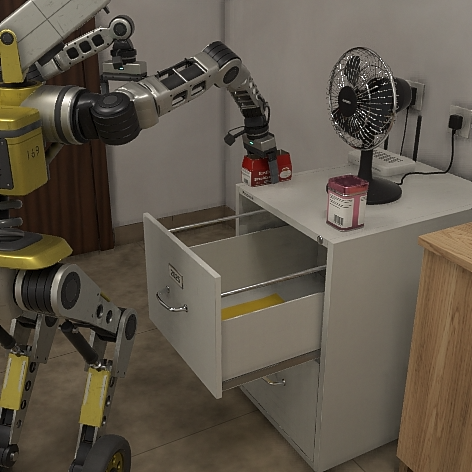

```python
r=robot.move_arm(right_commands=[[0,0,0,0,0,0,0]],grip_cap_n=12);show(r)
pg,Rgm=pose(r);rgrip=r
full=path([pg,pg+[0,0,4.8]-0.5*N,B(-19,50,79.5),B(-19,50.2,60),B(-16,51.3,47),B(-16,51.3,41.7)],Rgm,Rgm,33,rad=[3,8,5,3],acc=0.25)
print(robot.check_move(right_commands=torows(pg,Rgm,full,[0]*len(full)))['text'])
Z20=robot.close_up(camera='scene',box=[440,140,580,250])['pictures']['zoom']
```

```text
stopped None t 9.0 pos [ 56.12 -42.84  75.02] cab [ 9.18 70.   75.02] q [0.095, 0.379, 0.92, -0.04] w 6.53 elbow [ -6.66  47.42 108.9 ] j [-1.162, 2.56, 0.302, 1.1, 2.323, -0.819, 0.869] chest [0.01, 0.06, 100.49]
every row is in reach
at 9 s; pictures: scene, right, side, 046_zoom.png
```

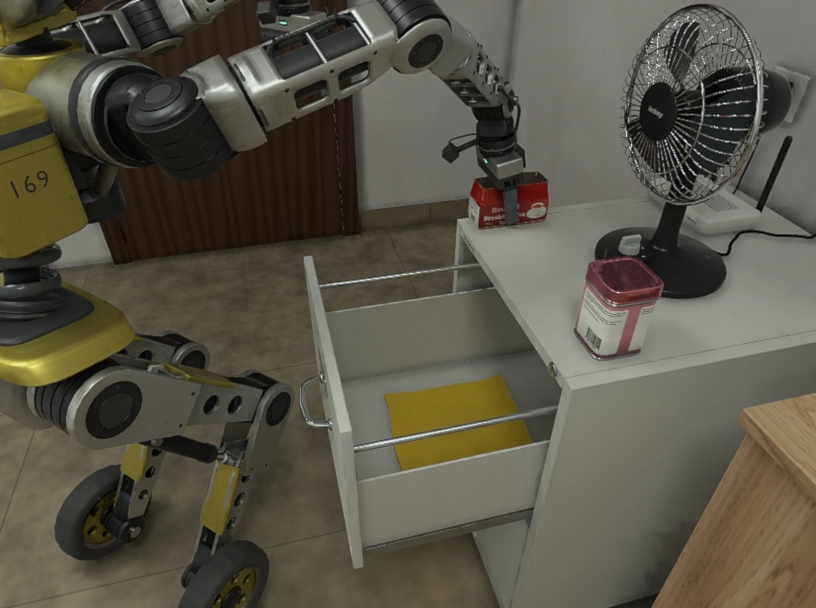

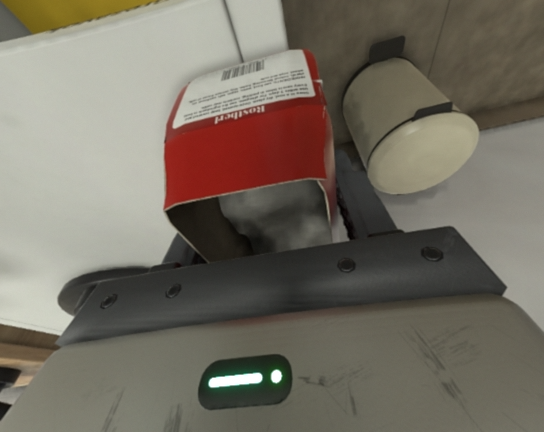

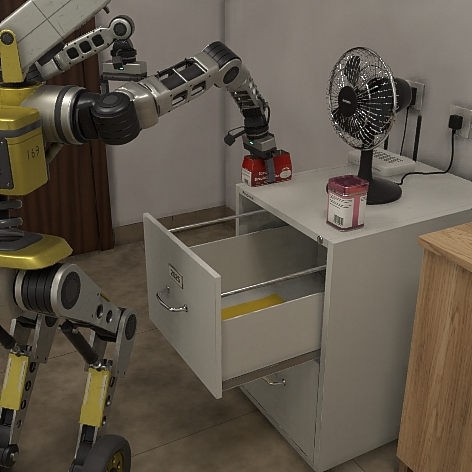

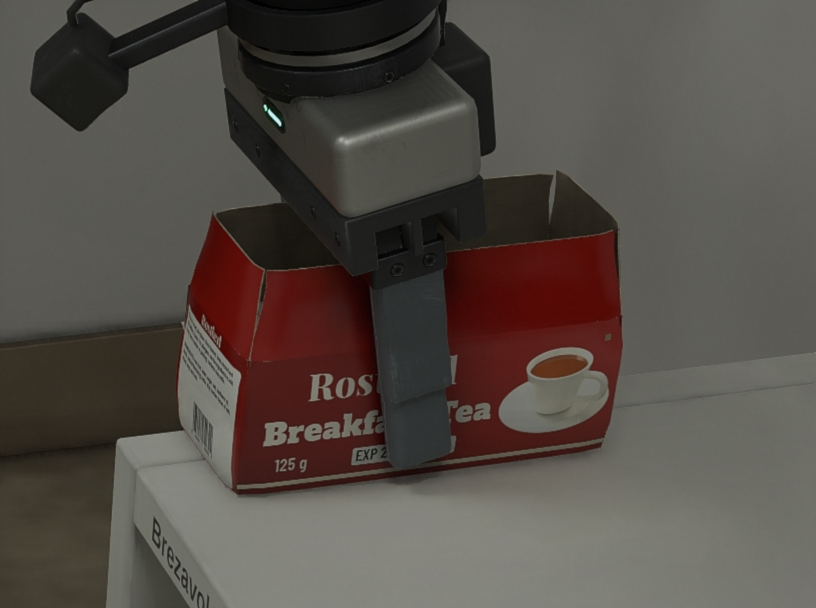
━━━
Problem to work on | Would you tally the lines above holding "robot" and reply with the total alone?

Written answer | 3